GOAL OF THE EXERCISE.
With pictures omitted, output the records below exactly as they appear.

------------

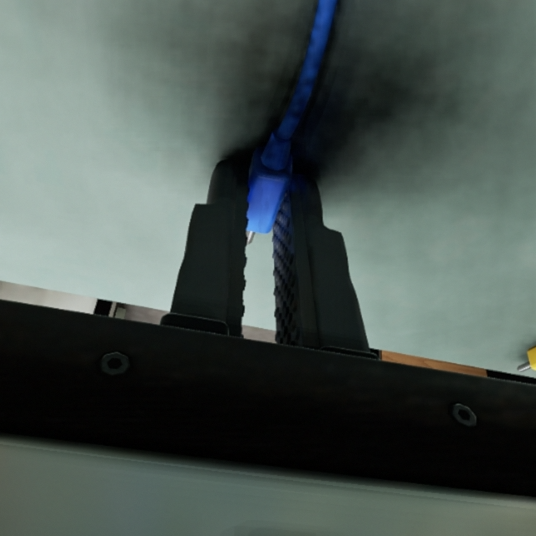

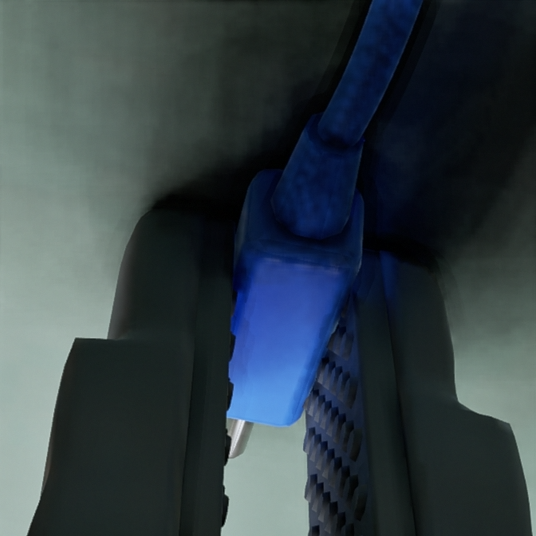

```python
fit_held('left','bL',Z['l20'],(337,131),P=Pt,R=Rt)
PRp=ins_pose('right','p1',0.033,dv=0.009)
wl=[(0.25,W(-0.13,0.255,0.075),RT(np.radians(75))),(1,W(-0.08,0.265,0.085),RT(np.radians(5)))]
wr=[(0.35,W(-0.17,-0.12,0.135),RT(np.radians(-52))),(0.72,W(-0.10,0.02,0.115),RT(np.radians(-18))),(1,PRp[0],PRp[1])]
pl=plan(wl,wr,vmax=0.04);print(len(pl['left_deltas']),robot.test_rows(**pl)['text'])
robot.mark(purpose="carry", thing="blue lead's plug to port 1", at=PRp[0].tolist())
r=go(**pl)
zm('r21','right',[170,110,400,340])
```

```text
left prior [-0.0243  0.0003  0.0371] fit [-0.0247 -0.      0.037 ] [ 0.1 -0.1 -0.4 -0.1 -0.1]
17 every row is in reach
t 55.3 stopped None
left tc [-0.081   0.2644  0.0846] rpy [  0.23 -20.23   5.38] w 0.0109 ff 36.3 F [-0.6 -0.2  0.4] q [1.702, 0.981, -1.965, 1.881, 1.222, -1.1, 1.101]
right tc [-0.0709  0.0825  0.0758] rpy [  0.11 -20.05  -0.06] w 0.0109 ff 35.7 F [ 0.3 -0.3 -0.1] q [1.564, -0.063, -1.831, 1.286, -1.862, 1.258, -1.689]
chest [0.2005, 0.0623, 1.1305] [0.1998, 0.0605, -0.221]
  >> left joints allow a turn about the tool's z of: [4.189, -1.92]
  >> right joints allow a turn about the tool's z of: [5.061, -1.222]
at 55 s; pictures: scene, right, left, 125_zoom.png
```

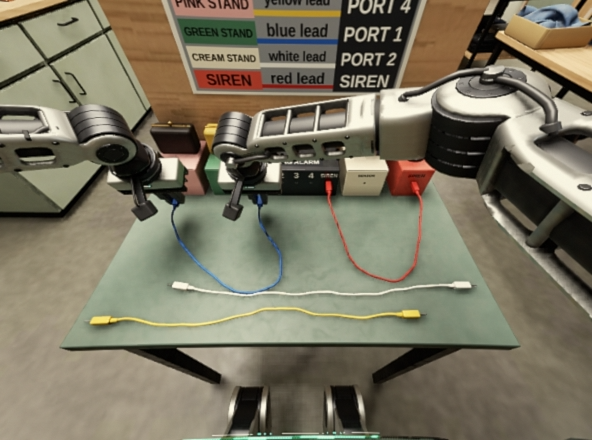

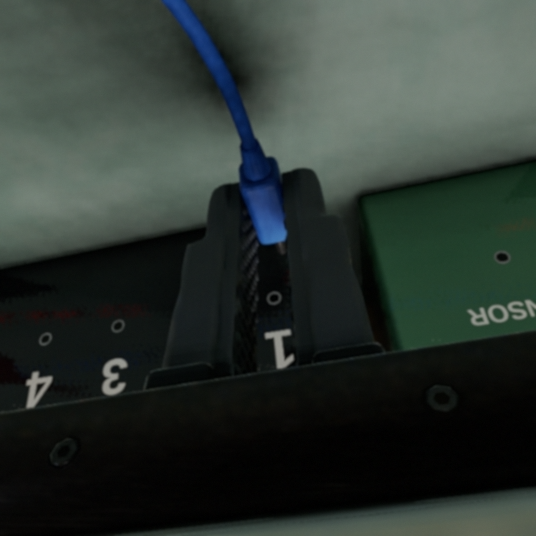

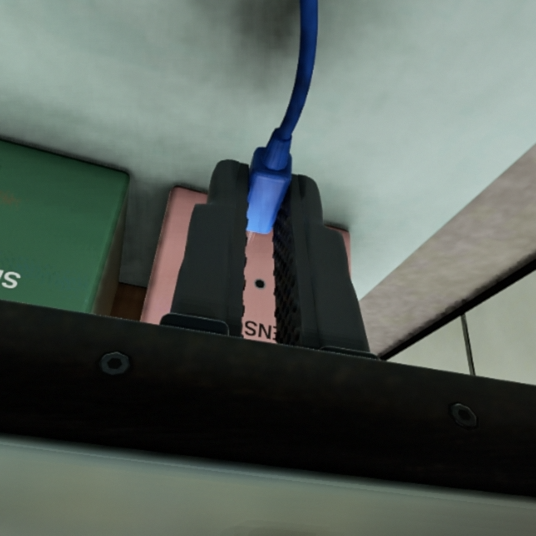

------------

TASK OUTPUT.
```python
fit_held('left','bL',Z['l20'],(337,131),P=Pt,R=Rt)
PRp=ins_pose('right','p1',0.033,dv=0.009)
wl=[(0.25,W(-0.13,0.255,0.075),RT(np.radians(75))),(1,W(-0.08,0.265,0.085),RT(np.radians(5)))]
wr=[(0.35,W(-0.17,-0.12,0.135),RT(np.radians(-52))),(0.72,W(-0.10,0.02,0.115),RT(np.radians(-18))),(1,PRp[0],PRp[1])]
pl=plan(wl,wr,vmax=0.04);print(len(pl['left_deltas']),robot.test_rows(**pl)['text'])
robot.mark(purpose="carry", thing="blue lead's plug to port 1", at=PRp[0].tolist())
r=go(**pl)
zm('r21','right',[170,110,400,340])
```

```text
left prior [-0.0243  0.0003  0.0371] fit [-0.0247 -0.      0.037 ] [ 0.1 -0.1 -0.4 -0.1 -0.1]
17 every row is in reach
t 55.3 stopped None
left tc [-0.081   0.2644  0.0846] rpy [  0.23 -20.23   5.38] w 0.0109 ff 36.3 F [-0.6 -0.2  0.4] q [1.702, 0.981, -1.965, 1.881, 1.222, -1.1, 1.101]
right tc [-0.0709  0.0825  0.0758] rpy [  0.11 -20.05  -0.06] w 0.0109 ff 35.7 F [ 0.3 -0.3 -0.1] q [1.564, -0.063, -1.831, 1.286, -1.862, 1.258, -1.689]
chest [0.2005, 0.0623, 1.1305] [0.1998, 0.0605, -0.221]
  >> left joints allow a turn about the tool's z of: [4.189, -1.92]
  >> right joints allow a turn about the tool's z of: [5.061, -1.222]
at 55 s; pictures: scene, right, left, 125_zoom.png
```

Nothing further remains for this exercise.